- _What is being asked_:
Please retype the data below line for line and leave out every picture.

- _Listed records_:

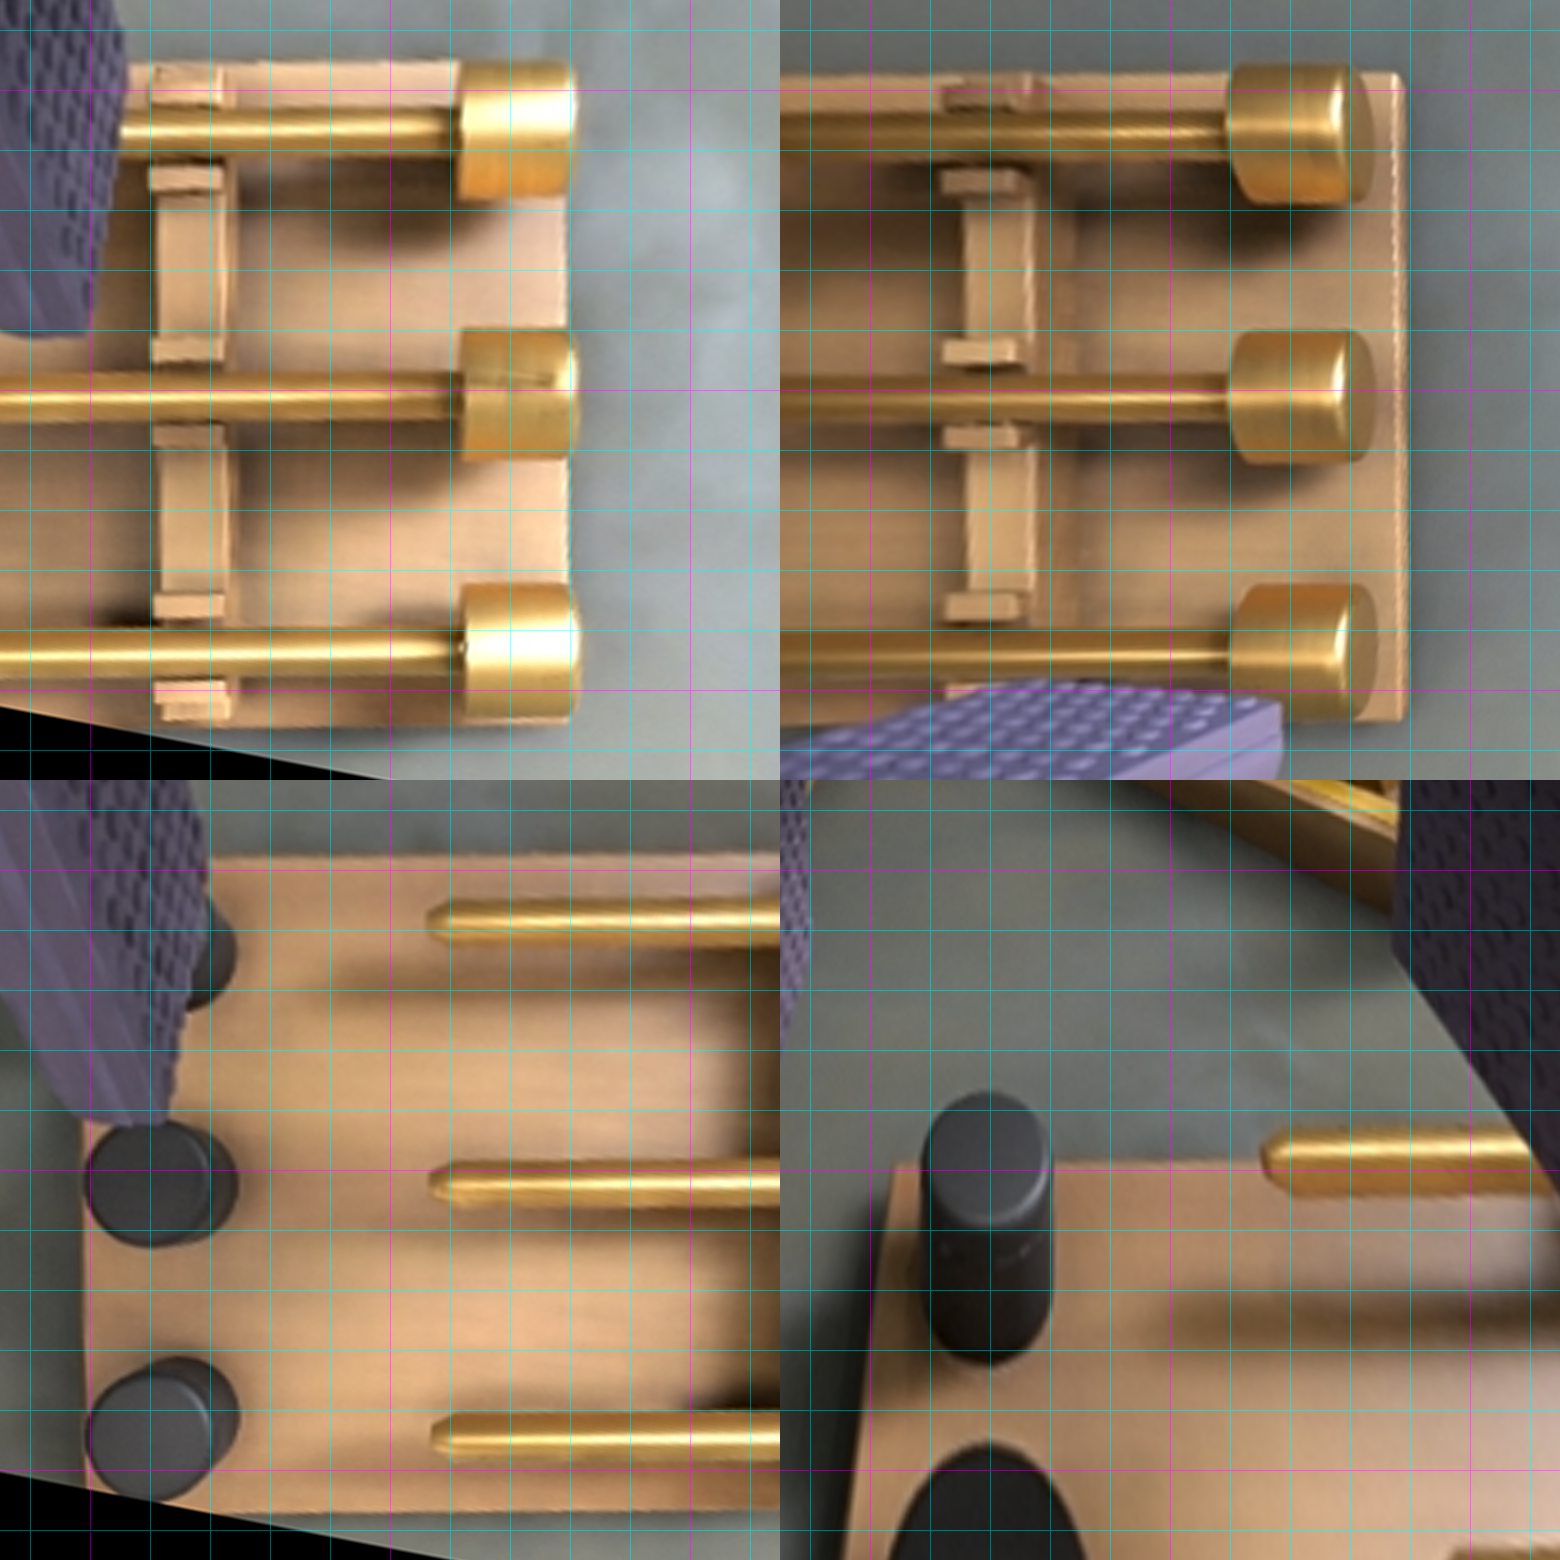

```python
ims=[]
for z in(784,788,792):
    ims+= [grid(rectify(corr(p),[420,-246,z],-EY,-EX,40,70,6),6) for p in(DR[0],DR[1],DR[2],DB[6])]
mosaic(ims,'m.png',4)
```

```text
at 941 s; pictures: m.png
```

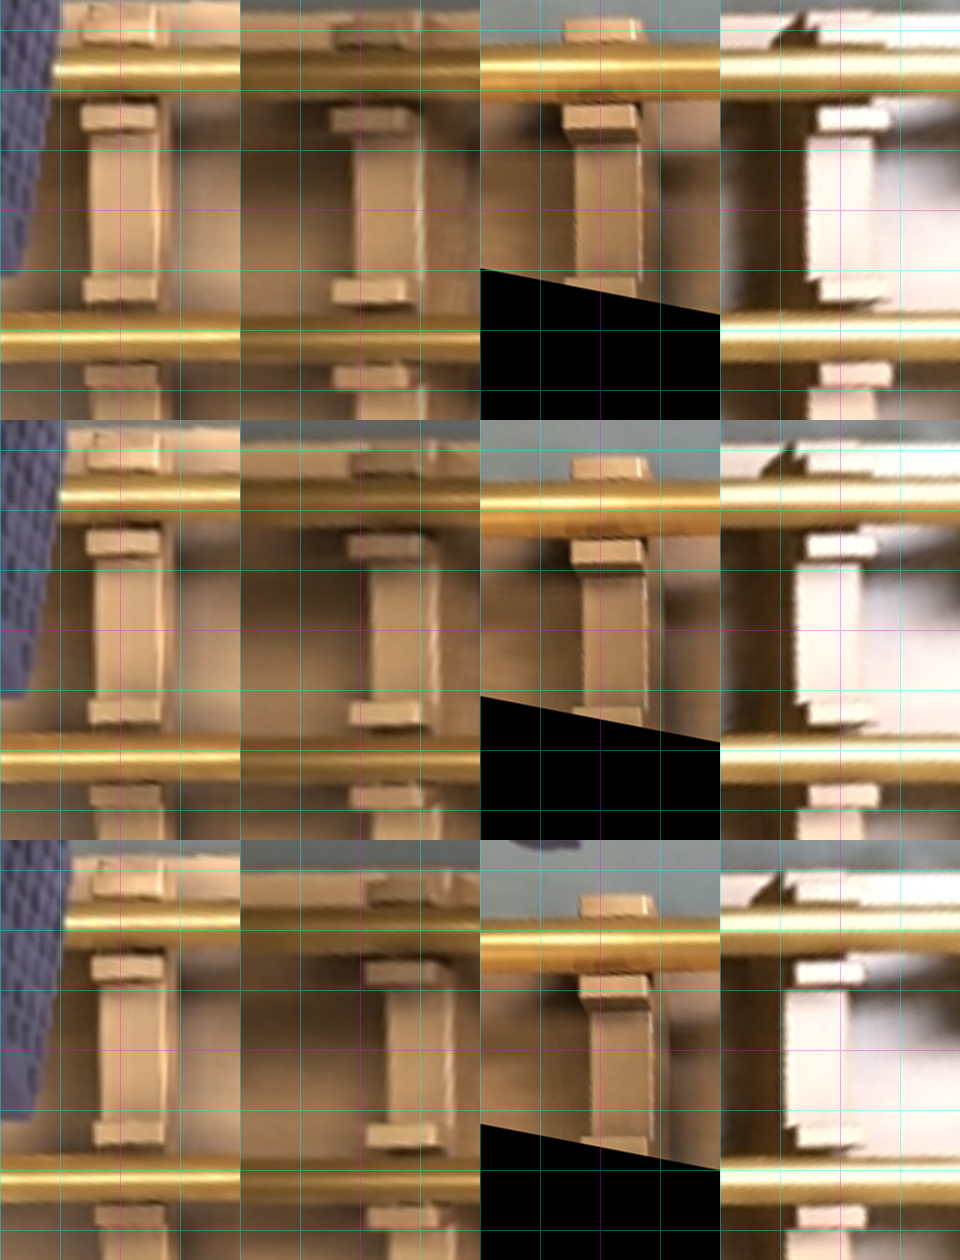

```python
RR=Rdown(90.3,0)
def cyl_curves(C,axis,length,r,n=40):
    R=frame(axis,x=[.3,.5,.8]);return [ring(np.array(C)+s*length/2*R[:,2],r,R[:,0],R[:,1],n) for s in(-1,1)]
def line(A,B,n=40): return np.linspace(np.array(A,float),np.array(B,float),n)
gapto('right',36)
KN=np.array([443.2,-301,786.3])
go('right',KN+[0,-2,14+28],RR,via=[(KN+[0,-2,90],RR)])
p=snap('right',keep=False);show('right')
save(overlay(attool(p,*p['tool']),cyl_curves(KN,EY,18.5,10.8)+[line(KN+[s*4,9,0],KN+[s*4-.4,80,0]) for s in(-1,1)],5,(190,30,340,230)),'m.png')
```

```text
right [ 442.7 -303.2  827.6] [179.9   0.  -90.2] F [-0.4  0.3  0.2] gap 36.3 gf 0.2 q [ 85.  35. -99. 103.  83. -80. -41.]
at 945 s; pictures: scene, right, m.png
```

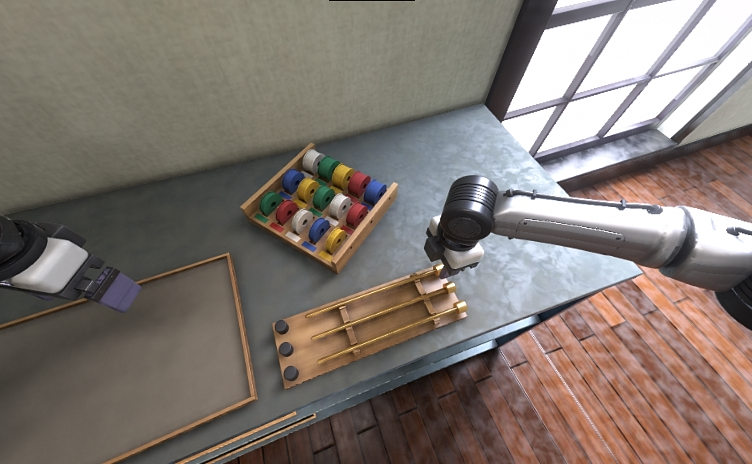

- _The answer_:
```python
ims=[]
for z in(784,788,792):
    ims+= [grid(rectify(corr(p),[420,-246,z],-EY,-EX,40,70,6),6) for p in(DR[0],DR[1],DR[2],DB[6])]
mosaic(ims,'m.png',4)
```

```text
at 941 s; pictures: m.png
```


```python
RR=Rdown(90.3,0)
def cyl_curves(C,axis,length,r,n=40):
    R=frame(axis,x=[.3,.5,.8]);return [ring(np.array(C)+s*length/2*R[:,2],r,R[:,0],R[:,1],n) for s in(-1,1)]
def line(A,B,n=40): return np.linspace(np.array(A,float),np.array(B,float),n)
gapto('right',36)
KN=np.array([443.2,-301,786.3])
go('right',KN+[0,-2,14+28],RR,via=[(KN+[0,-2,90],RR)])
p=snap('right',keep=False);show('right')
save(overlay(attool(p,*p['tool']),cyl_curves(KN,EY,18.5,10.8)+[line(KN+[s*4,9,0],KN+[s*4-.4,80,0]) for s in(-1,1)],5,(190,30,340,230)),'m.png')
```

```text
right [ 442.7 -303.2  827.6] [179.9   0.  -90.2] F [-0.4  0.3  0.2] gap 36.3 gf 0.2 q [ 85.  35. -99. 103.  83. -80. -41.]
at 945 s; pictures: scene, right, m.png
```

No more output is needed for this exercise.